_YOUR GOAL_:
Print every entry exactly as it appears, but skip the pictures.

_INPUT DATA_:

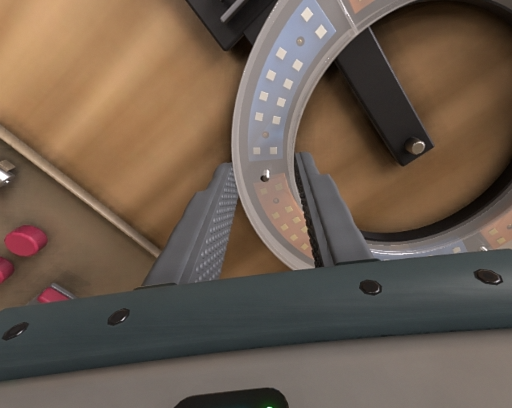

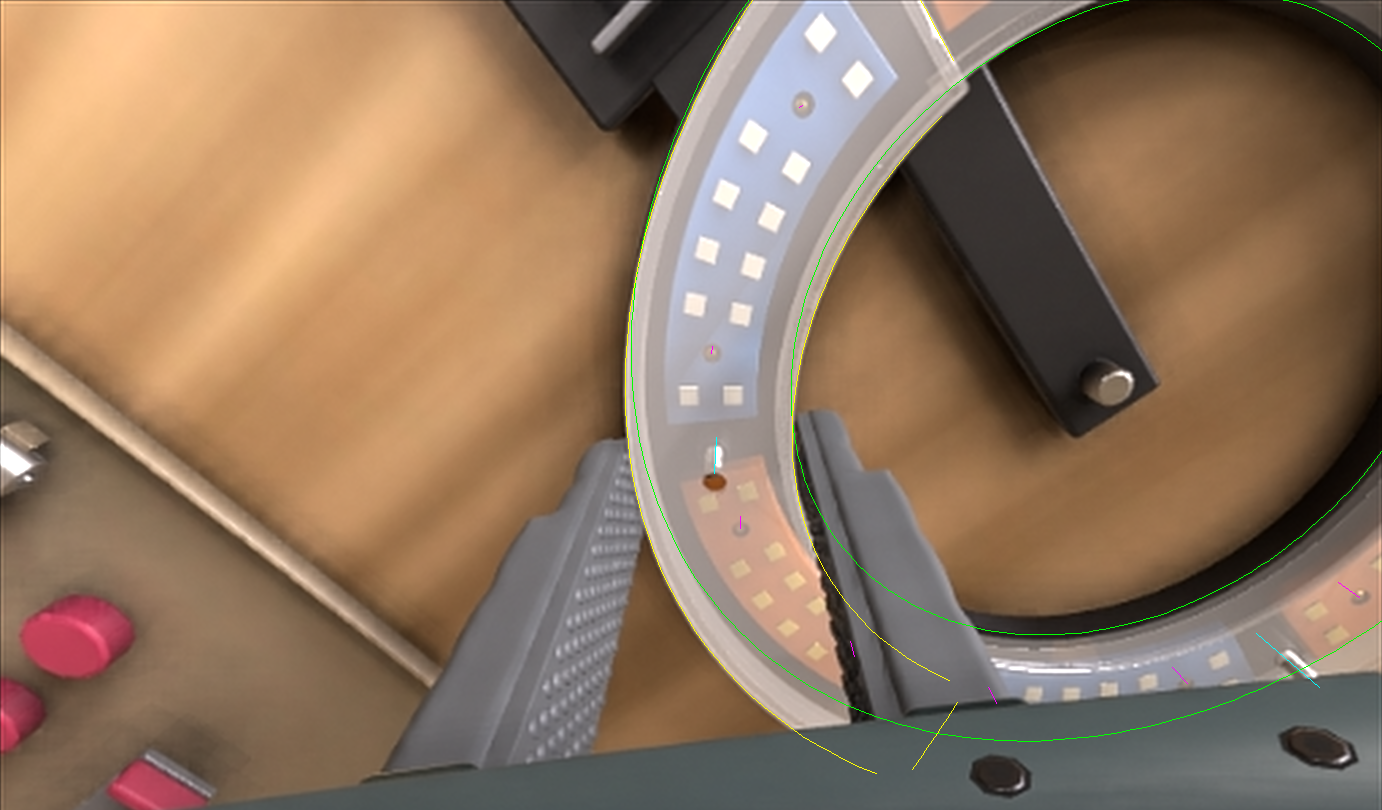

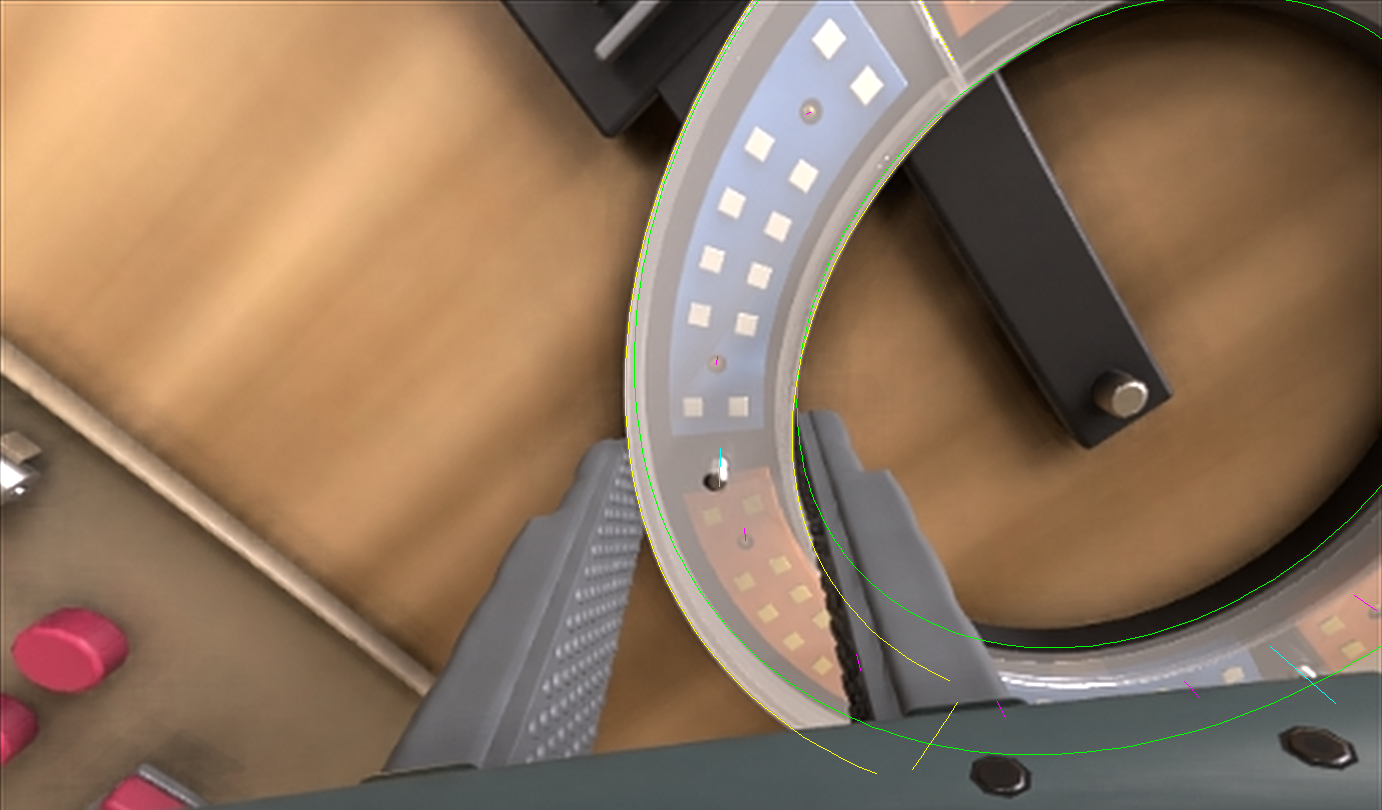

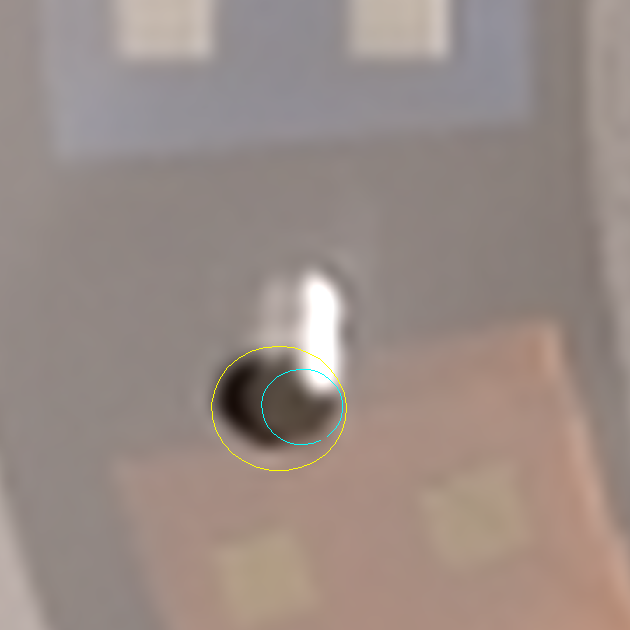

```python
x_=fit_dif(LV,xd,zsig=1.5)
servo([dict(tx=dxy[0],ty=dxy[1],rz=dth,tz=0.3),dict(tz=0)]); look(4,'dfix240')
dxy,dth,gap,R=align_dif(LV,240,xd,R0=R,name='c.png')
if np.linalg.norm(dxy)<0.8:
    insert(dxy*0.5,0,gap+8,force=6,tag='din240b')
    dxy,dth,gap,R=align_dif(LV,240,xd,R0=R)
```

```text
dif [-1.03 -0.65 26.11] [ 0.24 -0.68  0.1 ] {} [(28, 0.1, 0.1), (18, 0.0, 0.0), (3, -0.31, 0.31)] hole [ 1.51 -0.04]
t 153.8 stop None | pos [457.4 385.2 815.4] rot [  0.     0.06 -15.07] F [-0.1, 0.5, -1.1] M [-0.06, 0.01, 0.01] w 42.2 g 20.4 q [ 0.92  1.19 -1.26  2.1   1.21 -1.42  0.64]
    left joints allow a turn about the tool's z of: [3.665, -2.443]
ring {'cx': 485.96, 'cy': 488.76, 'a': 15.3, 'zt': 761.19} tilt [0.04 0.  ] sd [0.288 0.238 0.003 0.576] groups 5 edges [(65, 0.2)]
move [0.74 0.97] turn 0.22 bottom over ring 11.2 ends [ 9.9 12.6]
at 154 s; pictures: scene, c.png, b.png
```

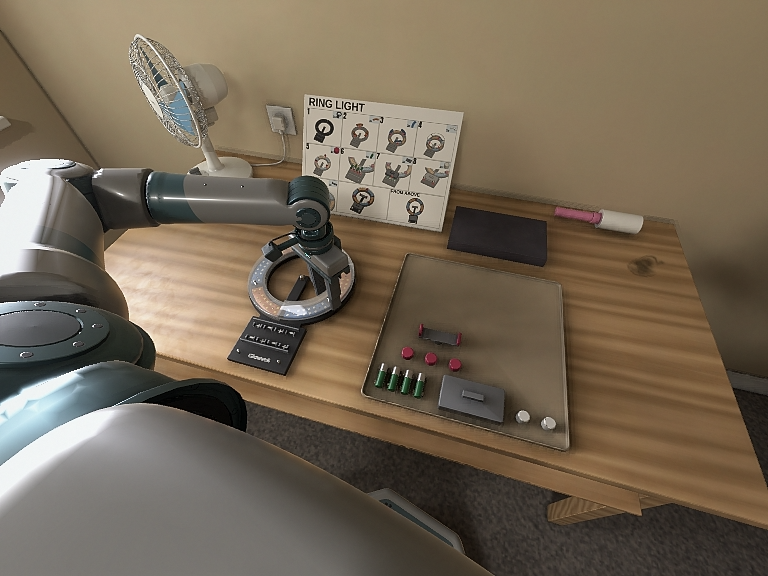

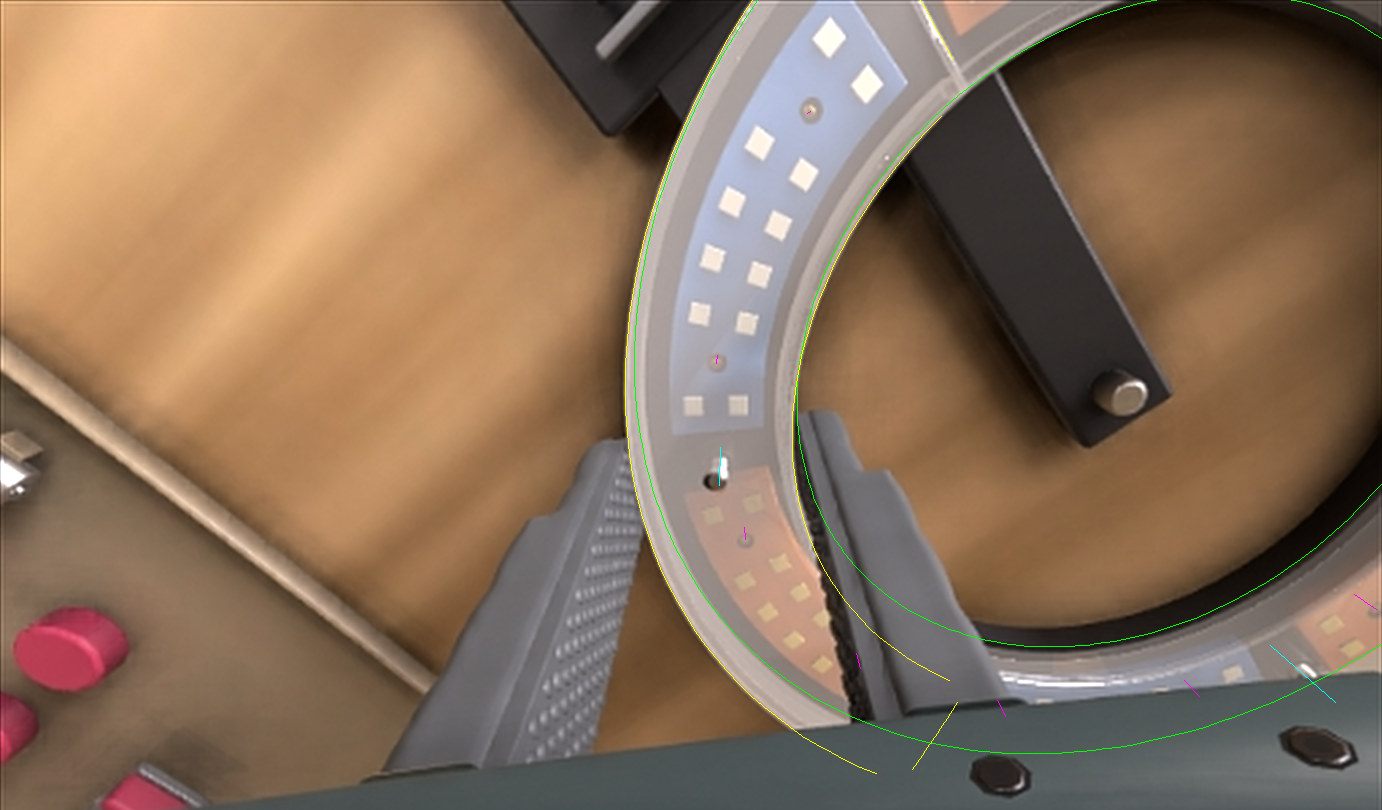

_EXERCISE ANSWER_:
```python
x_=fit_dif(LV,xd,zsig=1.5)
servo([dict(tx=dxy[0],ty=dxy[1],rz=dth,tz=0.3),dict(tz=0)]); look(4,'dfix240')
dxy,dth,gap,R=align_dif(LV,240,xd,R0=R,name='c.png')
if np.linalg.norm(dxy)<0.8:
    insert(dxy*0.5,0,gap+8,force=6,tag='din240b')
    dxy,dth,gap,R=align_dif(LV,240,xd,R0=R)
```

```text
dif [-1.03 -0.65 26.11] [ 0.24 -0.68  0.1 ] {} [(28, 0.1, 0.1), (18, 0.0, 0.0), (3, -0.31, 0.31)] hole [ 1.51 -0.04]
t 153.8 stop None | pos [457.4 385.2 815.4] rot [  0.     0.06 -15.07] F [-0.1, 0.5, -1.1] M [-0.06, 0.01, 0.01] w 42.2 g 20.4 q [ 0.92  1.19 -1.26  2.1   1.21 -1.42  0.64]
    left joints allow a turn about the tool's z of: [3.665, -2.443]
ring {'cx': 485.96, 'cy': 488.76, 'a': 15.3, 'zt': 761.19} tilt [0.04 0.  ] sd [0.288 0.238 0.003 0.576] groups 5 edges [(65, 0.2)]
move [0.74 0.97] turn 0.22 bottom over ring 11.2 ends [ 9.9 12.6]
at 154 s; pictures: scene, c.png, b.png
```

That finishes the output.